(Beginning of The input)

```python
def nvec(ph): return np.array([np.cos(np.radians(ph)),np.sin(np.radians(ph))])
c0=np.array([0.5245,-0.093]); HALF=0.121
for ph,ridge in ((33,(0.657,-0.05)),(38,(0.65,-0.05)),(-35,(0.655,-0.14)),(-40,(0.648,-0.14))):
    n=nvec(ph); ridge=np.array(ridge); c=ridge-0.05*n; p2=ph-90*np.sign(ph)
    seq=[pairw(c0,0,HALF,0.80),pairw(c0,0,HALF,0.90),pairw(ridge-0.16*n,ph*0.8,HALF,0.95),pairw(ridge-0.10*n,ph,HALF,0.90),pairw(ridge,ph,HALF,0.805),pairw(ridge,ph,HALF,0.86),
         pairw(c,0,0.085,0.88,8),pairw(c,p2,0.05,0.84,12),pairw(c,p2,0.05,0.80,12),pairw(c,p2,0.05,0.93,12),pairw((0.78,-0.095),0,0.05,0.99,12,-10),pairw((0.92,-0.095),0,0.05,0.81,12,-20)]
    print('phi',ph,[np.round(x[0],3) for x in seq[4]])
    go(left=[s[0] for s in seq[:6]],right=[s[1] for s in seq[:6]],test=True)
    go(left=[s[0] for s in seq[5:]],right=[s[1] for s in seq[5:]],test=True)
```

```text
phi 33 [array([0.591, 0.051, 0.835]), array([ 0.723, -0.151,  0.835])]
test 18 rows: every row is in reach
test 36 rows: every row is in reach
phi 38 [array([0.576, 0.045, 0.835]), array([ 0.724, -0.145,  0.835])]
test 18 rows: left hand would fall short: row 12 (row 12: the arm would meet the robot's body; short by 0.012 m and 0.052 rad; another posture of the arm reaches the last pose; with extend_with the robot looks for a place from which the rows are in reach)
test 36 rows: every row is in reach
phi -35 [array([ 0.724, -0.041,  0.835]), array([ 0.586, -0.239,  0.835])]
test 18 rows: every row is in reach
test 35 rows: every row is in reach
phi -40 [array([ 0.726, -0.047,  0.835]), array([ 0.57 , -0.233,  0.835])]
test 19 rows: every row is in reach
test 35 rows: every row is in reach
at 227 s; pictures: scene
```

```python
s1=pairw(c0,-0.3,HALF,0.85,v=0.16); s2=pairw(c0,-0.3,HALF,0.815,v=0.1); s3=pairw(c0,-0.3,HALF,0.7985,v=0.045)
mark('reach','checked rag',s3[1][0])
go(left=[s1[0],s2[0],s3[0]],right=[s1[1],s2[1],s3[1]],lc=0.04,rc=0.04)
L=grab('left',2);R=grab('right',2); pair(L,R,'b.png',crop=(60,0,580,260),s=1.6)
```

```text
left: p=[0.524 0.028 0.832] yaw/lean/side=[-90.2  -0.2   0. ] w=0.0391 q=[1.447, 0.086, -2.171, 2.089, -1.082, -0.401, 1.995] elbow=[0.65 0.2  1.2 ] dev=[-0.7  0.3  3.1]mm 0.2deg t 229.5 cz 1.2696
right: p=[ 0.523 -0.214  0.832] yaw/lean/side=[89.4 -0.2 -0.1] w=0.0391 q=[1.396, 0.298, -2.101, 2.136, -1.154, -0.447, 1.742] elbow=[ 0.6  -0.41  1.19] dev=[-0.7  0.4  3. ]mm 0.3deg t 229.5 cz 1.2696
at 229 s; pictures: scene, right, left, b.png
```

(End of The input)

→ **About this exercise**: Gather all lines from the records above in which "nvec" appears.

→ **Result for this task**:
def nvec(ph): return np.array([np.cos(np.radians(ph)),np.sin(np.radians(ph))])
    n=nvec(ph); ridge=np.array(ridge); c=ridge-0.05*n; p2=ph-90*np.sign(ph)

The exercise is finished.